As she’d expected, Parker sat at the table working with her Crack—her BlackBerry. The fire had calmed to a cozy simmer, and the coffee had been replaced with the bottle of water Parker was rarely without. Her laptop sat open and beside it rested a tidy stack of files and printouts.
Parker was never anything but prepared.
As Mac came in, Parker set the BlackBerry aside. Her face was cool and blank. Her business-to-attend-to face, Mac knew.
“Don’t say anything. Please. I come bearing chocolate and every possible variety of apology. You can have as many of them as you want—the chocolate and the apologies. My behavior was ass-hatty in the extreme. Everything I said was from the box of stupid I brought in with me. Since I can’t take it back, you have to forgive me. You don’t have a choice.”
She set the plate down. “There’s white chocolate.”
“So I see.” Silently, Parker studied her friend’s face. Even if she hadn’t known Mac nearly all of her life, she’d have seen the signs of a recent crying jag.
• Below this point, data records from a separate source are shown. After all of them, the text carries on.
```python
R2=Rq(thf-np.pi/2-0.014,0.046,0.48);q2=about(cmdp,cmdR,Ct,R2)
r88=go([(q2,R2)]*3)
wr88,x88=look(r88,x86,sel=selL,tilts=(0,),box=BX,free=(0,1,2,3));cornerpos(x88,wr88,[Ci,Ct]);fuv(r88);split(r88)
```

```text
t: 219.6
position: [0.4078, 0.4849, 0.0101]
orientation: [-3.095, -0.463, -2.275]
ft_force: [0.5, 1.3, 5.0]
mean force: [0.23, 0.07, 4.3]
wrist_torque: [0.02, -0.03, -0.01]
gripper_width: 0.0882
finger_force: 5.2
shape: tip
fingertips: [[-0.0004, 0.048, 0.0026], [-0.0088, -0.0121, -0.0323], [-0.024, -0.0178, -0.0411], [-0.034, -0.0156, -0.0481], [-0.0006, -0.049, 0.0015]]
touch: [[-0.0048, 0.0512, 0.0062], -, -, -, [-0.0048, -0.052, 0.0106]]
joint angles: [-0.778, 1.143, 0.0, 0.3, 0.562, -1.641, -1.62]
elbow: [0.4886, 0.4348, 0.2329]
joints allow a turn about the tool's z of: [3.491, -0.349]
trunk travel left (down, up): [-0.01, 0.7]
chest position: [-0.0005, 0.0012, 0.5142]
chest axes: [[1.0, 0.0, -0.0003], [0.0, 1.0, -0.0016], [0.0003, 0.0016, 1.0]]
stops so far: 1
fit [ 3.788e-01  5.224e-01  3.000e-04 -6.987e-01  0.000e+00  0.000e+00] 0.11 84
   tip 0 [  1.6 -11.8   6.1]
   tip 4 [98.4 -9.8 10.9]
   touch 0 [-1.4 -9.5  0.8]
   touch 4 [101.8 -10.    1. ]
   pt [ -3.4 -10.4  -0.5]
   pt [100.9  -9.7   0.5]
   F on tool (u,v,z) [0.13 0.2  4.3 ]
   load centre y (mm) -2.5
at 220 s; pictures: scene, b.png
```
“You’re just going to come in here and say you’re sorry after I did all this work so we could fight it out and I could make you crawl?”
“Yes.”
Considering, Parker picked up a white chocolate heart. “I assume you’ve already been through this with Laurel.”
“Yes. Hence the chocolate. I blubbered all over her. I got most of it out, but if you don’t eat that so I know we’re okay, I’m going to start up again. It’s like a symbol. Men shake hands after they beat each other up. We eat chocolate.”